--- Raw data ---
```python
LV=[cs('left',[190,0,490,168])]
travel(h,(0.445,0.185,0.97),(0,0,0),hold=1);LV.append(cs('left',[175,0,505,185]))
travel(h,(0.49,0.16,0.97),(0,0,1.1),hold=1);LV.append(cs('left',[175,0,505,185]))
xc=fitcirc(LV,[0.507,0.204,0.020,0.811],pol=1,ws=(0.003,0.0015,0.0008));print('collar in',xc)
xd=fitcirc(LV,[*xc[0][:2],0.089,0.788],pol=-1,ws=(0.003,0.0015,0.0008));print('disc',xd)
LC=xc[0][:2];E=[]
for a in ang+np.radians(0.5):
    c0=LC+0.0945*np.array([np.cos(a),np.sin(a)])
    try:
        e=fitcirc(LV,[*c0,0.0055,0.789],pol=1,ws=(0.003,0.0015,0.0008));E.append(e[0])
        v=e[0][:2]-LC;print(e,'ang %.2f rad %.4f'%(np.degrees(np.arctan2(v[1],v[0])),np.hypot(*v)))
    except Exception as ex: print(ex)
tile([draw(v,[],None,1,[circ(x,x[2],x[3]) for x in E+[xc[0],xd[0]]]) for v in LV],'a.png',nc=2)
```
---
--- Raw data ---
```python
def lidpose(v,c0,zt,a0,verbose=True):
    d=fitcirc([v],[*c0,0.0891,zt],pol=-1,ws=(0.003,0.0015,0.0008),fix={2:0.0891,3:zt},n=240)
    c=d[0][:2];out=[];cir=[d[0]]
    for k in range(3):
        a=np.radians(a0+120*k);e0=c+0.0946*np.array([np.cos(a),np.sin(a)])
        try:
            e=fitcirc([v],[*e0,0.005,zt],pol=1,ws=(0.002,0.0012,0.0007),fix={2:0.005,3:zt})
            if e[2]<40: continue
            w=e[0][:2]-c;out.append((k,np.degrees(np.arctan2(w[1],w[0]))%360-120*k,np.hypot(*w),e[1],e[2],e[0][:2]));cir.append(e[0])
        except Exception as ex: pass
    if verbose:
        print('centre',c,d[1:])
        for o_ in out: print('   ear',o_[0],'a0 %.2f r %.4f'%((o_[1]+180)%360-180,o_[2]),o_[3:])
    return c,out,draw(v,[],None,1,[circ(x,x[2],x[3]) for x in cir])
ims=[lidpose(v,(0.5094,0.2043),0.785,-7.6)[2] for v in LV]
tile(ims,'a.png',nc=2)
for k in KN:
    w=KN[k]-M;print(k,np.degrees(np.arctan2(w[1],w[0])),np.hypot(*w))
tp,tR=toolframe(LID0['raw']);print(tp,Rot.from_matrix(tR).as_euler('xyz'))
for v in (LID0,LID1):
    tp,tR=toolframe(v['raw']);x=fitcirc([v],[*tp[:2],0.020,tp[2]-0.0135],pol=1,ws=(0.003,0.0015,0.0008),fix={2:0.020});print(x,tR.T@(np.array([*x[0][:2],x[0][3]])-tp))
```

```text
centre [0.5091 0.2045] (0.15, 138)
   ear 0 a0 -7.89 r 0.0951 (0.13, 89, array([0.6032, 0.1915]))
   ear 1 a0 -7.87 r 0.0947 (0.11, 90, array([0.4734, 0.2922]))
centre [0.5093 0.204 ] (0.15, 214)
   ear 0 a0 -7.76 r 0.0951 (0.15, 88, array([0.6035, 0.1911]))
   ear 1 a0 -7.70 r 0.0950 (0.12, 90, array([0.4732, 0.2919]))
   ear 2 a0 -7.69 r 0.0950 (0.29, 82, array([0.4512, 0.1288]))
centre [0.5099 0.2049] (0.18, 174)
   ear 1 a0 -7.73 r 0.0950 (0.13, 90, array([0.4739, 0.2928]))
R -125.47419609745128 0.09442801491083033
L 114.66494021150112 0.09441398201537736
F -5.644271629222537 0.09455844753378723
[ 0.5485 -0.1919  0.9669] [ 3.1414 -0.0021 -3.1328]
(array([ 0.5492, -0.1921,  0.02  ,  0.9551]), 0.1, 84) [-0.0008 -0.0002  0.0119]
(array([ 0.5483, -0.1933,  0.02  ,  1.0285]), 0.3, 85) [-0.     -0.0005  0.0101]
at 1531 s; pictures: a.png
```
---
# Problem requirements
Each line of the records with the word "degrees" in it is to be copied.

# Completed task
        v=e[0][:2]-LC;print(e,'ang %.2f rad %.4f'%(np.degrees(np.arctan2(v[1],v[0])),np.hypot(*v)))
            w=e[0][:2]-c;out.append((k,np.degrees(np.arctan2(w[1],w[0]))%360-120*k,np.hypot(*w),e[1],e[2],e[0][:2]));cir.append(e[0])
    w=KN[k]-M;print(k,np.degrees(np.arctan2(w[1],w[0])),np.hypot(*w))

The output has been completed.